Denn wenn er sich nicht in mich eingehüllt hätte, hätte er mich nicht gerettet. Doch
im Bauch der Jungfrau hüllte sich jener, der sich offenbarte, in den Verurteilten ein,
und dort kam es zu dem ehrfurchterregenden Abkommen. Er gab nämlich den Geist
und nahm das Fleisch. Derselbe stand in Gemeinschaft mit der Jungfrau und ent­
stammte ihr. Dadurch, dass er seinen Schatten geworfen hatte, war er in Gemeinschaft
mit ihr, dadurch, dass er Fleisch wurde, entstammte er ihr. Wenn einer Christus ist
und ein anderer der Gott-Logos, ist es keine Dreiheit mehr, sondern eine Vierheit.
 
Zertrenne nicht das von oben her gewobene Gewand des Heilsplans! Geh nicht bei
Arius in die Lehre! Jener zerschneidet auf gottlose Weise das Wesen. Zerteile du die
Einung nicht, auf dass du nicht von Gott zerteilt wirst! Wer ‚erschien jenen, die in
Finsternis und im Schatten des Todes sitzen‘?
Ein Mensch? Und wie soll es der sein,
der in Finsternis lebt, wenn es nach Paulus geht, der da sagt: „Der uns aus der Macht
der Finsternis gerettet hat“,
und andererseits: „Ihr wart nämlich einst Finsternis“? Wer
ist also erschienen? David lehrt es dich, wenn er sagt: „Gepriesen sei, der da kommt im
Namen des Herrn.“
Sag es deutlich, lieber David! ‚Ruf es mit Macht aus und geize
nicht!
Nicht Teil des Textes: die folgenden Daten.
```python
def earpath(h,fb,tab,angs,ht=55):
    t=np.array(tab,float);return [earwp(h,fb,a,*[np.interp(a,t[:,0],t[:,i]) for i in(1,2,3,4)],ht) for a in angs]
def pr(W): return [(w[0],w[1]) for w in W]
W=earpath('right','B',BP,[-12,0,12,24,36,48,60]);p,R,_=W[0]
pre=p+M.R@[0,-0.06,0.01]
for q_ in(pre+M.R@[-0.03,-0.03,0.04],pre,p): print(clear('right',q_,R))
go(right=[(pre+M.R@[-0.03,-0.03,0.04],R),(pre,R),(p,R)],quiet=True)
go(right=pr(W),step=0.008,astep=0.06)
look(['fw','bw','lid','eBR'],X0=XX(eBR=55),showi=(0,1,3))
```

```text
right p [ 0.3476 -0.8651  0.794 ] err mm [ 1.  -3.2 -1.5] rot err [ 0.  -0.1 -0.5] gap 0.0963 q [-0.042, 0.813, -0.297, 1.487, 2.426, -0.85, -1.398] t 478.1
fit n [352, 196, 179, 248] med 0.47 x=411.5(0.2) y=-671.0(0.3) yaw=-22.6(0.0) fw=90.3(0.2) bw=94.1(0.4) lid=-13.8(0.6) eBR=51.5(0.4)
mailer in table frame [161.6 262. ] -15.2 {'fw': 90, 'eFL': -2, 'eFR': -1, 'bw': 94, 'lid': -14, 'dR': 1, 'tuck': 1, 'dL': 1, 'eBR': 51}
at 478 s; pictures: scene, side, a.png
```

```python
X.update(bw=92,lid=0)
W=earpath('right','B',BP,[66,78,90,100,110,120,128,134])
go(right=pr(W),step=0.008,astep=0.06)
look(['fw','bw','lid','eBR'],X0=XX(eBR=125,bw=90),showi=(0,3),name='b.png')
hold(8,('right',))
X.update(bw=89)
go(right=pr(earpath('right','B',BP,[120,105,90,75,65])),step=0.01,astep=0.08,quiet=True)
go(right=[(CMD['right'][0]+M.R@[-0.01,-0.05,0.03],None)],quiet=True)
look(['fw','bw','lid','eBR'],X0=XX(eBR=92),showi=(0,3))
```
Erhebe deine Stimme wie eine Posaune!‘
Sag es: Wer ist dieser Mann? ‚Der
Herr, der Gott der Heerscharen.‘
‚Gott, der Herr und er ist uns erschienen.‘ Die Na­
turen sind zusammengekommen, und geblieben ist die unvermischte Einung.

8 | 3 Manichäer]

Μανιχαῖε: der Begriff wird sowohl als griechische Ver­sion des Eigennamens Mani als auch als Gattungsbegriff für einen Anhänger der Lehre des Mani ver­wen­det. Parallel zu dem unmittelbar zuvor benutzten Begriff Ἰουδαῖος in seiner generischen Be­deu­tung wird hier nach der zweiten der genannten Möglichkeiten übersetzt.

8 | 4 Denn … hätte‌¹]
8 | 6 und … Abkommen]

Vgl. oben CV19,1,15.

8 | 8 dass … hatte]

Vgl. Lk 1,35; s. auch oben CV19,1,23.

8 | 9–10 Wenn … Vierheit]

In ähnlicher Weise argumentiert beispielsweise schon Athanasius in seinem Brief an Epiktet (vgl. dort besonders Kap. 8f.) gegen vermutlich dem apolinaristischen Spektrum zuzurechnende Tendenzen.

8 | 11 das … Heilsplans]
8 | 11 das … Gewand]

Vgl. Joh 19,23.

8 | 13–14 Wer … sitzen]

Vgl. Lk 1,79; s. auch Ps 106(107),9.

8 | 15–16 Der … hat]

Kol 1,13.

8 | 16 Ihr … Finsternis‌²]

Eph 5,8.

8 | 17–18 Gepriesen … Herrn]

Ps 117(118),26; vgl. auch Mk 11,9 parr.

8 | 18–19 Ruf … Posaune]

Jes 58,1.

8 | 19–20 Der … Heerscharen]

Vgl. z.B. Ps 58(59),5. 79(80)4; Jes 42,12.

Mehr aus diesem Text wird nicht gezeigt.